The most important function of Vitamin K is to support normal blood clotting. Vitamin K also keeps bones strong, which helps to prevent osteoporosis. Vegetables, particularly green leafy ones, are the best dietary sources of Vitamin K.
Vitamin K is an essential nutrient. It helps the body with the process of coagulation, which is the formation of blood clots. When a person gets a cut, a blood clot eventually stops the bleeding. Blood clotting is a complicated process that involves at least 12 different proteins. Vitamin K assists these proteins in their clotting activity.
Vitamin K also provides an important function in supporting healthy bones. People who consume foods with sufficient levels of Vitamin K are less likely to experience a bone fracture. Post-menopausal women may be able to maintain their bone density levels and thereby reduce their risk of osteoporosis by consuming adequate Vitamin K.
As of 2015, new research is beginning to demonstrate a link between Vitamin K and coronary heart disease.

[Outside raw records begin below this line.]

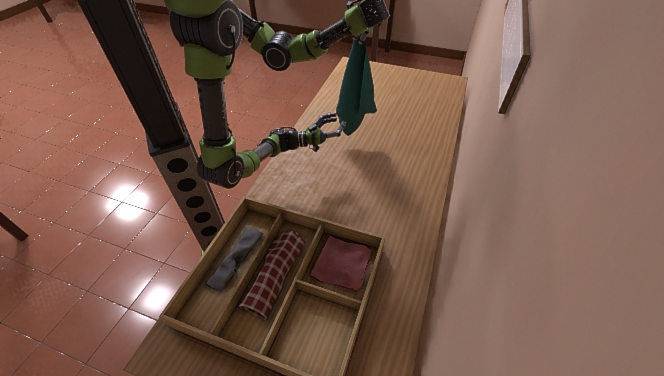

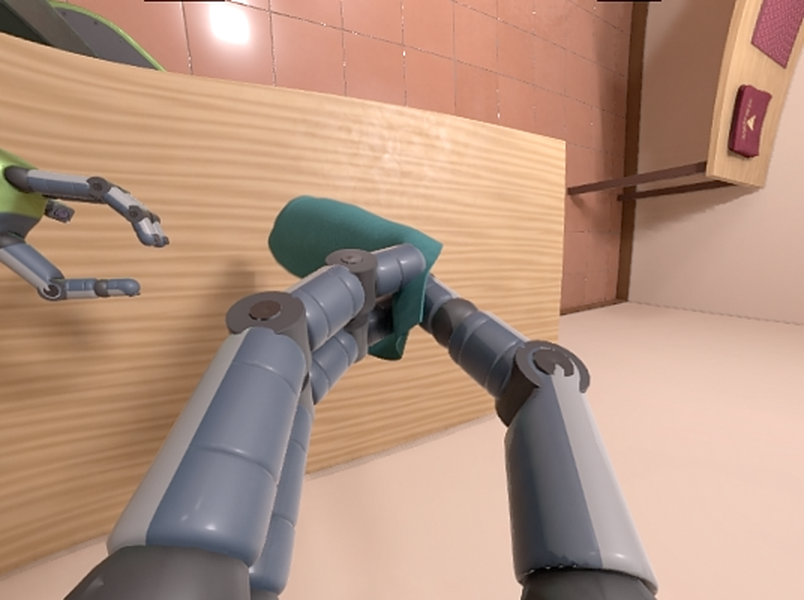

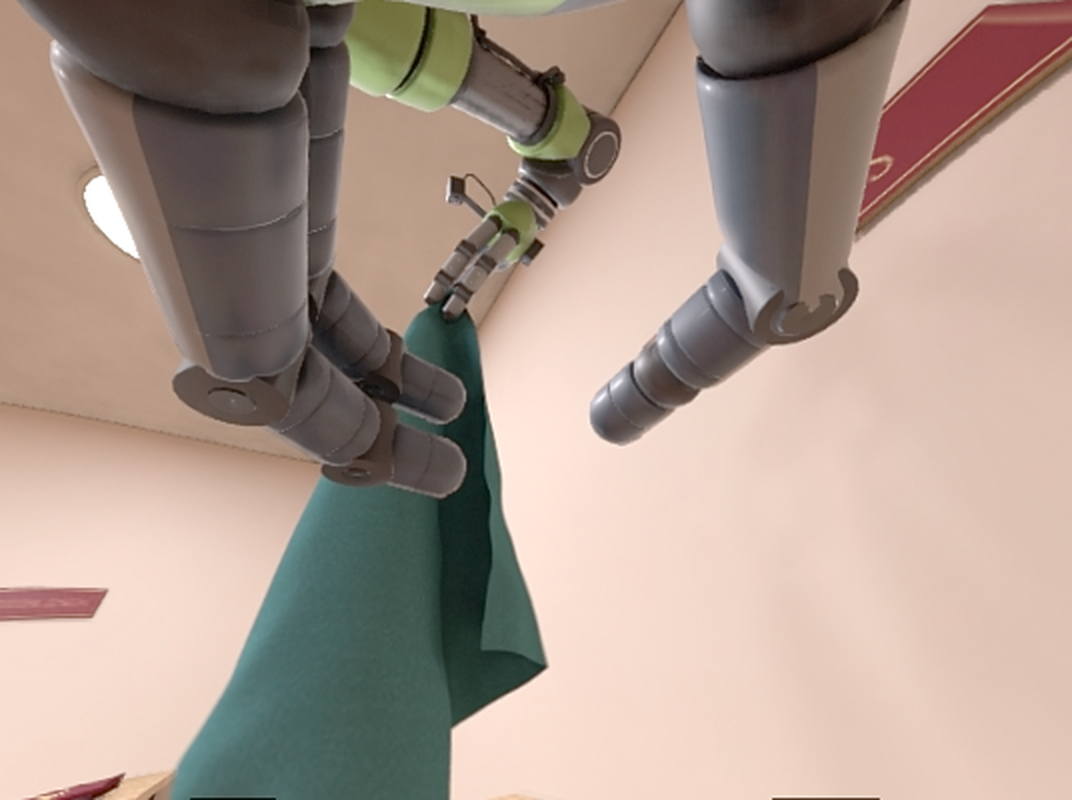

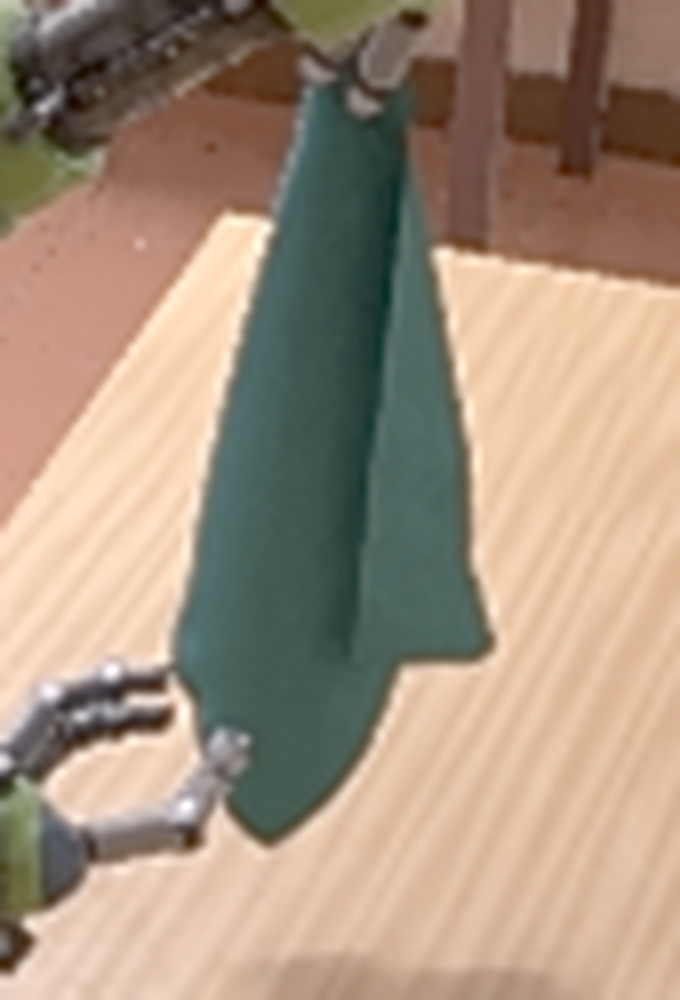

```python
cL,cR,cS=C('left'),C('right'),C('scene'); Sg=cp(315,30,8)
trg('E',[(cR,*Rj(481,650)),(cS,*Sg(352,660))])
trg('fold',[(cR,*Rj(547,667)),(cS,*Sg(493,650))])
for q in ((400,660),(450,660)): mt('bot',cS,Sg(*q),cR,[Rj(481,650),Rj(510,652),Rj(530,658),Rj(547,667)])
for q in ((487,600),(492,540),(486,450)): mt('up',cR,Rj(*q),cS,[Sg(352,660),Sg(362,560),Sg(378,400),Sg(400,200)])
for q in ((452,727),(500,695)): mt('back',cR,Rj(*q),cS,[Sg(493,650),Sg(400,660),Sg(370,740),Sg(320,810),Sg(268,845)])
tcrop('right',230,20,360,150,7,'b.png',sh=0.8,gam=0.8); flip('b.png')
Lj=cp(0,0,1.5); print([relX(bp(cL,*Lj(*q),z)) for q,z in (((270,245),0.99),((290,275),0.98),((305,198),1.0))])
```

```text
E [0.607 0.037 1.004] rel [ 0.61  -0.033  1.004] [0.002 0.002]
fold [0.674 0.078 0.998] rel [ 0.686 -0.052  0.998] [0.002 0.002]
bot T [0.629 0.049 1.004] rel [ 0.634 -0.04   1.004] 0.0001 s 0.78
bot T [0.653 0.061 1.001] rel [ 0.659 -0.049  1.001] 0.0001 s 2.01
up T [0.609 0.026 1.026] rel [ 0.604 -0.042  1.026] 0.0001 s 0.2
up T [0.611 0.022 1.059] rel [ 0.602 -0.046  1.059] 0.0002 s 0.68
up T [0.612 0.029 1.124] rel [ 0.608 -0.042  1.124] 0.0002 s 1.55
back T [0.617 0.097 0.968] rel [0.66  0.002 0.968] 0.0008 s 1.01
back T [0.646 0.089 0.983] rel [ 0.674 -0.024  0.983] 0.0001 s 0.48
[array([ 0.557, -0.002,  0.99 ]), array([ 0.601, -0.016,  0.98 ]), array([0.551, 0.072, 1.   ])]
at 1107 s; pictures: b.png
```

Some scientific studies have found that low levels of Vitamin K may contribute to stiffer and narrower blood vessels.
The people most at risk of Vitamin K deficiency are newborn babies and individuals with certain diseases such as cystic fibrosis, celiac disease, ulcerative colitis and short bowel syndrome.
The best sources of Vitamin K are green leafy vegetables such as spinach, kale, Swiss chard and collard greens. Other excellent dietary sources include Brussels sprouts, broccoli, blueberries and figs.